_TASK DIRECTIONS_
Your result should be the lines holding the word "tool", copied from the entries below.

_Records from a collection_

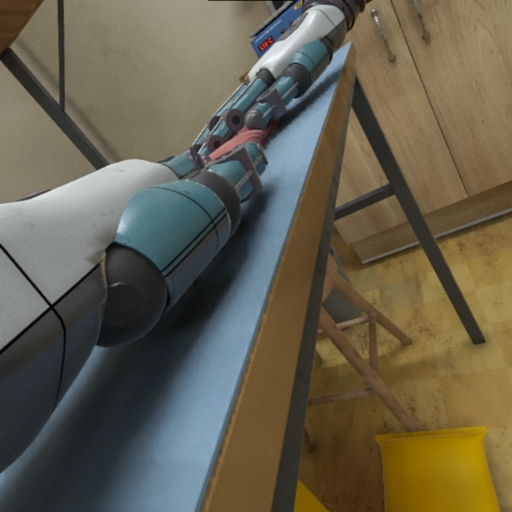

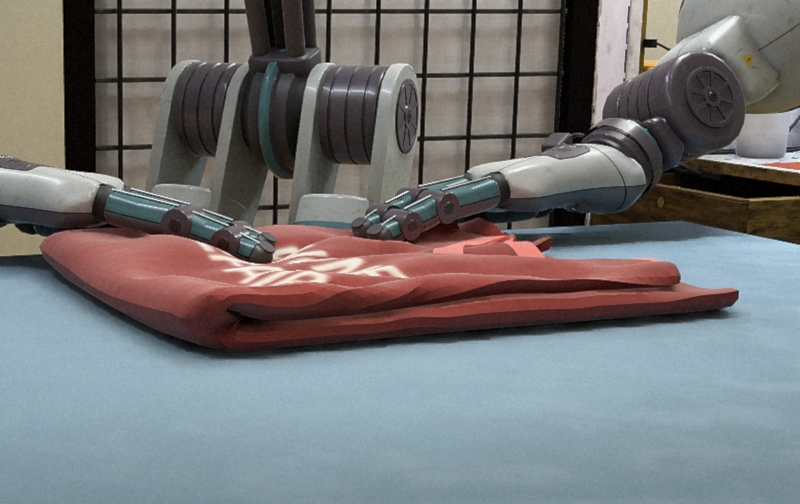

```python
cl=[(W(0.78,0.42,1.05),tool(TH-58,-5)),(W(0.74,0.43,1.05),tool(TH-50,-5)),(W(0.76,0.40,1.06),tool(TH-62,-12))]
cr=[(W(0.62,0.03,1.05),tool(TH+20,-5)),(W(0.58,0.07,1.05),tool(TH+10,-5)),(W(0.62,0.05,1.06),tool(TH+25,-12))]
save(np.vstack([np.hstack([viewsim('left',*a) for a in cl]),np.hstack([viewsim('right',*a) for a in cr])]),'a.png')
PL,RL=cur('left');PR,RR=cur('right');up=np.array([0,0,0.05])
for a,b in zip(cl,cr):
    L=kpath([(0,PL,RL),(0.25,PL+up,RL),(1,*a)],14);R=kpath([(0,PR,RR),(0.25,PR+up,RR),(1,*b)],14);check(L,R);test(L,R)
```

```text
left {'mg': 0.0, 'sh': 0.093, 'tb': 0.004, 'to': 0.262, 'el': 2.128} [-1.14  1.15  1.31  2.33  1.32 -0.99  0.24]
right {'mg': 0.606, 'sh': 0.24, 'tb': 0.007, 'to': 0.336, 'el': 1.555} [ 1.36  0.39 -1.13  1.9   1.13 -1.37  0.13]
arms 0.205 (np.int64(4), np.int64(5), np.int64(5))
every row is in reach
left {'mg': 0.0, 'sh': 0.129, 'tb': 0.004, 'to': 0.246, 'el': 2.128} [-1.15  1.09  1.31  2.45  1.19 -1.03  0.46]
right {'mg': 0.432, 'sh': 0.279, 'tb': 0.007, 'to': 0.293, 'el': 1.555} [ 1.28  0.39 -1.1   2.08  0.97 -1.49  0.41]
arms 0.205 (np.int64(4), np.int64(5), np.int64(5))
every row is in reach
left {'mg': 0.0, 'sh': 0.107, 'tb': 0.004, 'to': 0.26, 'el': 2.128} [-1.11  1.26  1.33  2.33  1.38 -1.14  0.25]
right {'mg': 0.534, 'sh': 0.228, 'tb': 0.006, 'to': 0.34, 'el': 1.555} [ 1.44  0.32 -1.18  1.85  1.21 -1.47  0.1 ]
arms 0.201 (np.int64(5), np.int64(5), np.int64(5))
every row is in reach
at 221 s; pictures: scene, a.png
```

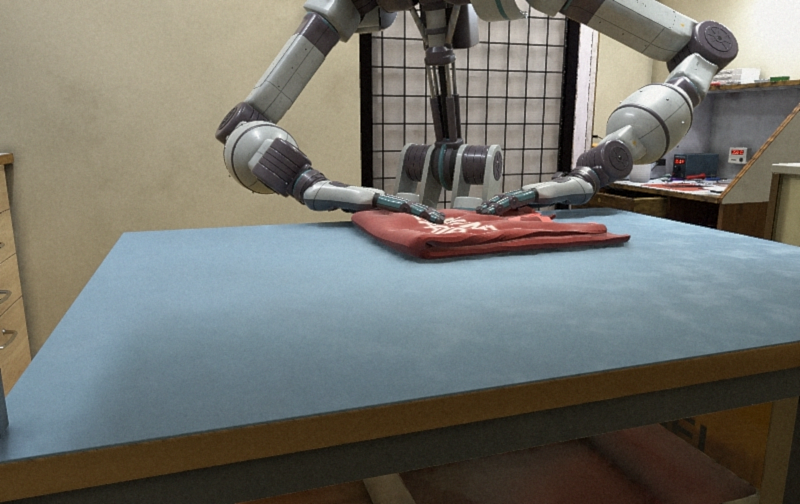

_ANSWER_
cl=[(W(0.78,0.42,1.05),tool(TH-58,-5)),(W(0.74,0.43,1.05),tool(TH-50,-5)),(W(0.76,0.40,1.06),tool(TH-62,-12))]
cr=[(W(0.62,0.03,1.05),tool(TH+20,-5)),(W(0.58,0.07,1.05),tool(TH+10,-5)),(W(0.62,0.05,1.06),tool(TH+25,-12))]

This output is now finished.